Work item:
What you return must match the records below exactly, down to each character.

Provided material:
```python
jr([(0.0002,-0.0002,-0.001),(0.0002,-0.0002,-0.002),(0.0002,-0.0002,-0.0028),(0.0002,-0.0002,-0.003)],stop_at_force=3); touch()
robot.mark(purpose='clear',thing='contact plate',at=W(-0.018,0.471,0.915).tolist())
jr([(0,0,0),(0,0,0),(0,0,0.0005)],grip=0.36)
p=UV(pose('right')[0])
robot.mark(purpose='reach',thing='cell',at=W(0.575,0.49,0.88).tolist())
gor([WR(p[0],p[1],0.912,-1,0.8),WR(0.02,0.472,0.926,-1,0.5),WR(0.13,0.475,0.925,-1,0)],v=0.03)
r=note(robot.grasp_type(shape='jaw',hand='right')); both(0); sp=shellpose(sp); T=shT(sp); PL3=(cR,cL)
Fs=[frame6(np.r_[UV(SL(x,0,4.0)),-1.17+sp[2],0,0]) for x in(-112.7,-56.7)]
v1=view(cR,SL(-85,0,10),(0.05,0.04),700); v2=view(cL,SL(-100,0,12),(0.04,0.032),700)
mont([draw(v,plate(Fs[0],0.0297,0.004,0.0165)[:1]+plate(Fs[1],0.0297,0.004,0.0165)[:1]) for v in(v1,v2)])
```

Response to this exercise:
```python
jr([(0.0002,-0.0002,-0.001),(0.0002,-0.0002,-0.002),(0.0002,-0.0002,-0.0028),(0.0002,-0.0002,-0.003)],stop_at_force=3); touch()
robot.mark(purpose='clear',thing='contact plate',at=W(-0.018,0.471,0.915).tolist())
jr([(0,0,0),(0,0,0),(0,0,0.0005)],grip=0.36)
p=UV(pose('right')[0])
robot.mark(purpose='reach',thing='cell',at=W(0.575,0.49,0.88).tolist())
gor([WR(p[0],p[1],0.912,-1,0.8),WR(0.02,0.472,0.926,-1,0.5),WR(0.13,0.475,0.925,-1,0)],v=0.03)
r=note(robot.grasp_type(shape='jaw',hand='right')); both(0); sp=shellpose(sp); T=shT(sp); PL3=(cR,cL)
Fs=[frame6(np.r_[UV(SL(x,0,4.0)),-1.17+sp[2],0,0]) for x in(-112.7,-56.7)]
v1=view(cR,SL(-85,0,10),(0.05,0.04),700); v2=view(cL,SL(-100,0,12),(0.04,0.032),700)
mont([draw(v,plate(Fs[0],0.0297,0.004,0.0165)[:1]+plate(Fs[1],0.0297,0.004,0.0165)[:1]) for v in(v1,v2)])
```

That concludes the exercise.